瑞貴の横でそう言って笑顔を見せたら、それを見た瑞貴が相変わらずボーッとした顔で問い返してきた。


「……俺のせいだって言わないの?」


「逆になんで俺がそう言うと思ってんだよ。」


「だって…、」


ここに戻ってくる前にも泣いて、到着してからも泣き腫らしているためもう顔面が偉いことになっている瑞貴だが、俺は俺が瑞貴に対して『瑞貴のせい』だと言うと思われていたことにショックを隠せない。まぁ、それが怖くて話出せなかったのだろうけど。先日も『これを話したら類に軽蔑されるかもしれない』とは言っていたし、瑞貴の後悔や罪悪感は他人には測り知れないくらい大きなものだというのはわかる。

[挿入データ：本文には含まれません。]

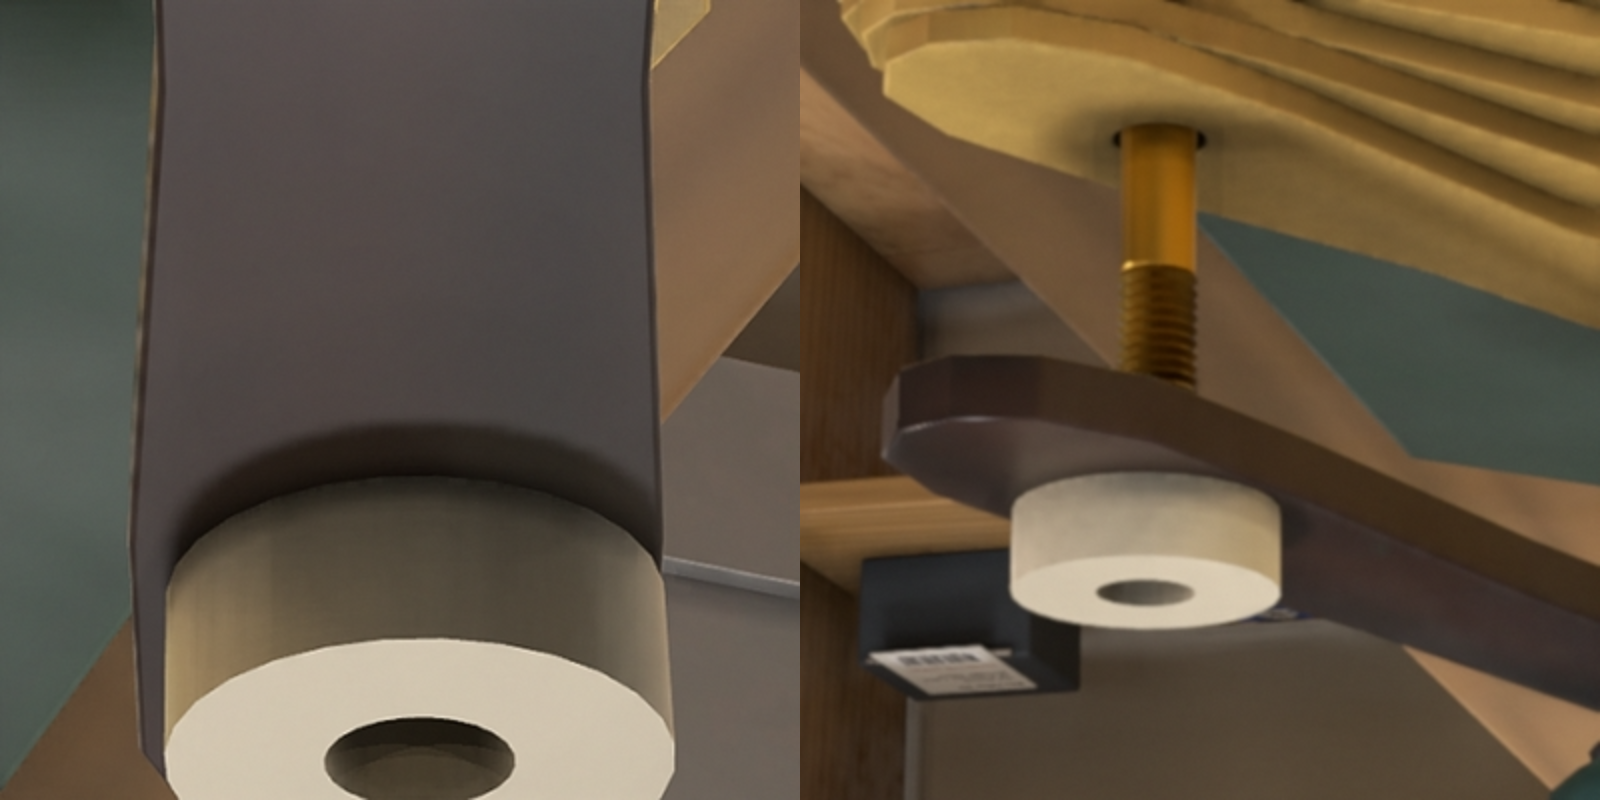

「言わないよ?そんな事。瑞貴が荒れ狂ってたのは事実なんだろうしその現場に瑞貴が居たのも事実なんだろうけど、ユウトくんを突き飛ばしたのはそのヤンキーたちで、直接の死因はトラックだよ。瑞貴の周りにいる大人、例えば元マネージャーとかそのオファー出したミュージシャンもそうだけど、そういう大人たちによる瑞貴へのメンタル圧迫も酷かったんだろうし、…俺はユウトくんはそういう大人たちによって間接的に殺されたんだと思ったけどな。」


「でも、」


それでも自分のせいだと思っている瑞貴の口を手のひらでそっと塞いで微笑んでみせた。


「……瑞貴の周りがどれだけ瑞貴を責めようが、1人ぐらい瑞貴の全味方がいてもいいだろ?」


そう静かに言ったらまたくしゃりと表情を歪ませて泣き始めて。

…今日はもうとことん泣かせてやるか。そう思ってまたしばらくあやしていた。